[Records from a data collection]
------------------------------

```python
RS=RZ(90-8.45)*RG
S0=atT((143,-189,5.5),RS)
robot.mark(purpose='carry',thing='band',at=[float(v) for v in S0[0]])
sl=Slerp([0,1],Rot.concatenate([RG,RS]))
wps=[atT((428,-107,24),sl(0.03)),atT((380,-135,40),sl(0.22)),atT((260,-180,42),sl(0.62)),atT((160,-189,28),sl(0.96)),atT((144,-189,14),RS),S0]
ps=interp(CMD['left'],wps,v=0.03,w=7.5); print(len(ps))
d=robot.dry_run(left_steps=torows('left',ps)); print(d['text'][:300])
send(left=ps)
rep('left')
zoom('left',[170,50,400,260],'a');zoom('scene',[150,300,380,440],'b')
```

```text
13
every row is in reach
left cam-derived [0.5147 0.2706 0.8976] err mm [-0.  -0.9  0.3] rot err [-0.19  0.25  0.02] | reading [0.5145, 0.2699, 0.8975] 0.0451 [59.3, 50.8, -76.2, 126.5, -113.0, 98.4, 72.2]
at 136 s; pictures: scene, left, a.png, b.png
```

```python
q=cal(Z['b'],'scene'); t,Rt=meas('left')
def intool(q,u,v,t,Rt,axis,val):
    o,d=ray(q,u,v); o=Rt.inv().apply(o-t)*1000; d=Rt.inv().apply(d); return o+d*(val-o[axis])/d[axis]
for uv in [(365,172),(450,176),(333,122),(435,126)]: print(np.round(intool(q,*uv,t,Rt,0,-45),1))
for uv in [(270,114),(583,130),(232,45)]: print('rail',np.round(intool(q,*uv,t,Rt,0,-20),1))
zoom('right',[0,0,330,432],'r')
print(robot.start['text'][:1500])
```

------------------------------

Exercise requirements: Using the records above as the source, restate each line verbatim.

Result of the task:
```python
RS=RZ(90-8.45)*RG
S0=atT((143,-189,5.5),RS)
robot.mark(purpose='carry',thing='band',at=[float(v) for v in S0[0]])
sl=Slerp([0,1],Rot.concatenate([RG,RS]))
wps=[atT((428,-107,24),sl(0.03)),atT((380,-135,40),sl(0.22)),atT((260,-180,42),sl(0.62)),atT((160,-189,28),sl(0.96)),atT((144,-189,14),RS),S0]
ps=interp(CMD['left'],wps,v=0.03,w=7.5); print(len(ps))
d=robot.dry_run(left_steps=torows('left',ps)); print(d['text'][:300])
send(left=ps)
rep('left')
zoom('left',[170,50,400,260],'a');zoom('scene',[150,300,380,440],'b')
```

```text
13
every row is in reach
left cam-derived [0.5147 0.2706 0.8976] err mm [-0.  -0.9  0.3] rot err [-0.19  0.25  0.02] | reading [0.5145, 0.2699, 0.8975] 0.0451 [59.3, 50.8, -76.2, 126.5, -113.0, 98.4, 72.2]
at 136 s; pictures: scene, left, a.png, b.png
```

```python
q=cal(Z['b'],'scene'); t,Rt=meas('left')
def intool(q,u,v,t,Rt,axis,val):
    o,d=ray(q,u,v); o=Rt.inv().apply(o-t)*1000; d=Rt.inv().apply(d); return o+d*(val-o[axis])/d[axis]
for uv in [(365,172),(450,176),(333,122),(435,126)]: print(np.round(intool(q,*uv,t,Rt,0,-45),1))
for uv in [(270,114),(583,130),(232,45)]: print('rail',np.round(intool(q,*uv,t,Rt,0,-20),1))
zoom('right',[0,0,330,432],'r')
print(robot.start['text'][:1500])
```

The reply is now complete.